Benjamin Delva : «Il fallait revoir notre système dans son intégralité pour s’en sortir»
Benjamin et son père ont converti en bio leur ferme, à Eplessier, en mai dernier.
«On est des éleveurs avant tout. Le lait représente les 2/3 de notre chiffre d’affaires. On ne peut pas faire sans vaches laitières», dit tout de go Benjamin Delva, installé depuis dix ans en Gaec avec son père. Certes, sur les 160 ha de l’exploitation, jusqu’ici, il y avait 60 ha de blé, 10 ha de betteraves sucrières, 15 ha de colza, puis 40 ha de maïs ensilage, 5 ha de luzerne et 30 ha de prairies permanentes. Il n’empêche. Avec un contrat d’un million de litres de lait produit par leurs 120 Prim’Holstein, la balance pèse lourdement du côté de cette production. Or, avec les crises laitières qui se sont enchaînées depuis 2009, «on a eu de cesse de produire plus, mais on gagnait moins. On s’est alors dit qu’il fallait revoir notre système dans son intégralité pour s’en sortir», raconte-t-il.
Synergie entre les terres et l’élevage
Pour gagner en autonomie alimentaire, diminuer les charges liées au correcteur azoté, sortir de l’intensif et éloigner autant que faire se peut l’usage des phytos, les Delval explorent la piste du bio en faisant le tour des fermes. «En étudiant le système de polyculture et élevage en bio, on a accroché sur la synergie entre les terres et l’élevage, car cela permet de valoriser le fourrage, les légumineuses, ou encore le fumier», dit Benjamin. Mais le déclic vient de la journée organisée par l’ABP, à l’automne dernier, à Conty. «Quand j’ai vu que toutes les filières recherchaient des produits bio, je me suis dit, c’est le moment d’y aller», se souvient-il.

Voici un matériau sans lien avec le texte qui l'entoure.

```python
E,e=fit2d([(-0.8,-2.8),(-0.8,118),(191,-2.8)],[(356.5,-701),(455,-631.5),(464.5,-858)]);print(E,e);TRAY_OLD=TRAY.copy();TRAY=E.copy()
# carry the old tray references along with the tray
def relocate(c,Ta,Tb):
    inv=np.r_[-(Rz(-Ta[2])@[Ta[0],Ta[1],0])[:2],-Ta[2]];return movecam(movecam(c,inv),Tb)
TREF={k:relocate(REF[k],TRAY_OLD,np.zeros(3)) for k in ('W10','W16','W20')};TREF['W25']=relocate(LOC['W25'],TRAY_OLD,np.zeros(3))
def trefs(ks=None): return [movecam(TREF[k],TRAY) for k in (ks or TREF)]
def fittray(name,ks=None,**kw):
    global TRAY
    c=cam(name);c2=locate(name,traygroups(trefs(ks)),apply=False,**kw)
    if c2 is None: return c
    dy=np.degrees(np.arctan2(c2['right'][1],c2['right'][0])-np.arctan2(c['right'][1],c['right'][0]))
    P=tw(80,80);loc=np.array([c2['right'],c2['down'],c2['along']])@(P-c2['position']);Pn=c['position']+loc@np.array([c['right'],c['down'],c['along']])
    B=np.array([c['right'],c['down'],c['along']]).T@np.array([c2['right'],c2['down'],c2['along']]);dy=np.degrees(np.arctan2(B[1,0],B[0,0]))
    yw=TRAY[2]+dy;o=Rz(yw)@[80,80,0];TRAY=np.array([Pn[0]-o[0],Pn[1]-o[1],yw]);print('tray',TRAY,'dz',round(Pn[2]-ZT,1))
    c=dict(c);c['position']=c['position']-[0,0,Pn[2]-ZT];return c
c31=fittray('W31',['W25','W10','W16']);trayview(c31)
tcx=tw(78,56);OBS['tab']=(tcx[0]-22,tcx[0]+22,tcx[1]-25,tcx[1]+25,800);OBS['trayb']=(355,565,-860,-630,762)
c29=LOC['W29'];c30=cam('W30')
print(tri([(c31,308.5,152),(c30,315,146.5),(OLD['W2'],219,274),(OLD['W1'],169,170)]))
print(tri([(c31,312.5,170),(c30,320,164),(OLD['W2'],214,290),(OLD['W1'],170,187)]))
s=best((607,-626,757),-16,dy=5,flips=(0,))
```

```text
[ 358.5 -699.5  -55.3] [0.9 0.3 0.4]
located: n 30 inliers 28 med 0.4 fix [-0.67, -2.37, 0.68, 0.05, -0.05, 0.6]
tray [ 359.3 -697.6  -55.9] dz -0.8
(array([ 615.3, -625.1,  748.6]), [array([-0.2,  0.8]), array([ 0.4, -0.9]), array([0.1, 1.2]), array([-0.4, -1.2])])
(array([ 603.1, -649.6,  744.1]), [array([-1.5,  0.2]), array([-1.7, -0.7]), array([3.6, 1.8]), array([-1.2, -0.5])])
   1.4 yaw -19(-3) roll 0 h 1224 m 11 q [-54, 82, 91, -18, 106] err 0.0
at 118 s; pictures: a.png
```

Autre opportunité : leur contrat avec la CLHN touche à sa fin. Or, Lact’Union recherche des producteurs de lait bio et paie bien. Ils saisissent l’occasion. L’objectif n’est plus d’atteindre les 1 000 000 litres de lait comme en conventionnel, mais 700 000 litres de lait bio. Une perte de quantité largement compensée par la marge économique qu’ils feront.

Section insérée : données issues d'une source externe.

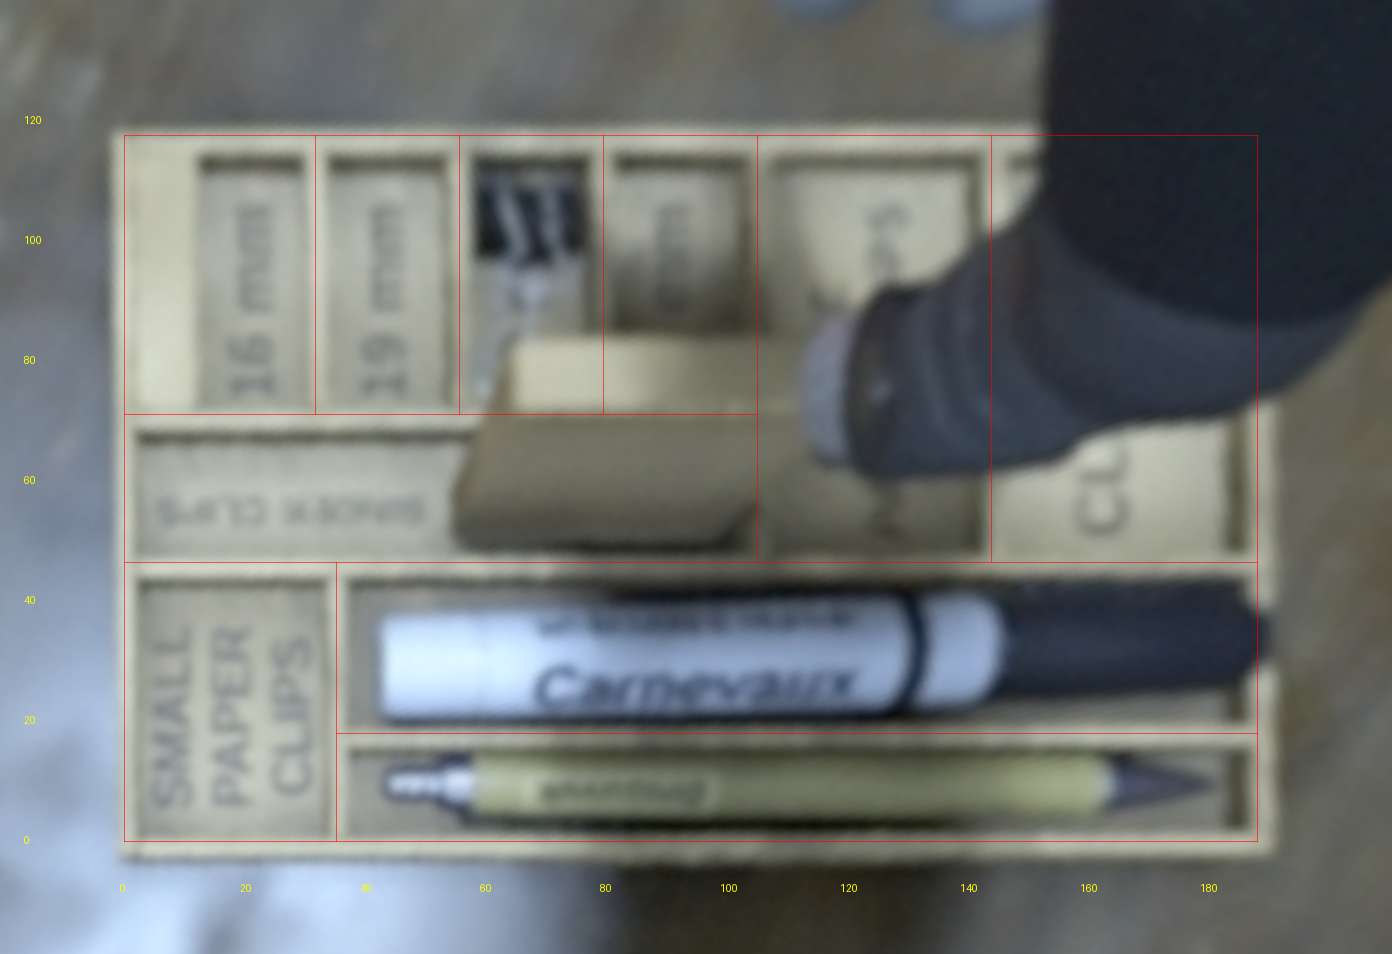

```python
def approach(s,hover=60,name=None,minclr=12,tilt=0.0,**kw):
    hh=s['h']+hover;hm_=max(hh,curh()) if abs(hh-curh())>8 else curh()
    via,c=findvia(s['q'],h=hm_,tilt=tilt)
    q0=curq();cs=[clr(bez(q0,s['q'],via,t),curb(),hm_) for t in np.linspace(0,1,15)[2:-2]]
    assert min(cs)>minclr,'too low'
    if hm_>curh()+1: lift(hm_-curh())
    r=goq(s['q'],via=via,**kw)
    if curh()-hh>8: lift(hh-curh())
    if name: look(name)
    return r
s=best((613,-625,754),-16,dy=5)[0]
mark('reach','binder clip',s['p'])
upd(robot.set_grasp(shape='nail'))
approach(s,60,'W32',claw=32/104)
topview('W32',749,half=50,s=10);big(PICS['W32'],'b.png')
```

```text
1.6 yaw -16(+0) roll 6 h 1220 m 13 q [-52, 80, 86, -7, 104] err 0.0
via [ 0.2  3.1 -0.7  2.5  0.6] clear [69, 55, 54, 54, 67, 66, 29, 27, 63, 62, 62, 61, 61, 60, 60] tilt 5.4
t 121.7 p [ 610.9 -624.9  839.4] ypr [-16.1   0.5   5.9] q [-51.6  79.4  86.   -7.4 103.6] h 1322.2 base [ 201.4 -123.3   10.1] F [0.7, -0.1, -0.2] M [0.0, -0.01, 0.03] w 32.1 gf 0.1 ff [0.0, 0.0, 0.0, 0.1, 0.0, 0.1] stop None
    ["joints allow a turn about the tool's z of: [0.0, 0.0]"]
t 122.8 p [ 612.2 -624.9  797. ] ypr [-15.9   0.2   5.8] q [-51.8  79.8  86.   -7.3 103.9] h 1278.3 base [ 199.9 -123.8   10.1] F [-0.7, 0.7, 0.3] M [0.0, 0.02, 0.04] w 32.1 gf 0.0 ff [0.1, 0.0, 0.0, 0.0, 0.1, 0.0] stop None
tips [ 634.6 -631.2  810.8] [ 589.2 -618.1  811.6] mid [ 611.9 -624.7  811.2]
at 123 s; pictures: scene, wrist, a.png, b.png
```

Comme pour Guillaume, la conversion est non simultanée, et la ferme connaît de forts bouleversements puisque sur les 160 ha, 80 ha sont désormais consacrés aux prairies temporaires. Le colza et la betterave sont arrêtés. Et sur les 50 ha de culture restants, 30 ha sont dédiés au méteil grain et 20 ha seulement aux cultures de vente. Autre changement de taille : le matériel avec l’acquisition, l’an prochain, par le biais de la Cuma, d’une faucheuse autochargeuse.
«Il faut vraiment le vouloir le changement, car si on gère mal les calendriers, on peut se louper. Il ne faut pas se planter non plus sur les choix techniques, et être bien plus réactif. Il n’y a pas de rattrapage possible, comme en conventionnel. Mais le fait de gagner en autonomie, d’avoir enfin la sensation de travailler vraiment pour nous fait que nous n’avons aucun regret. On est même ultra motivés, et l’on pense déjà à des diversifications possibles avec de cultures à haute valeur ajoutée que l’on ne pouvait pas faire en conventionnel en raison de la nature de nos sols», commente Benjamin. Vivre de son métier, c’est tout ce qu’il demande.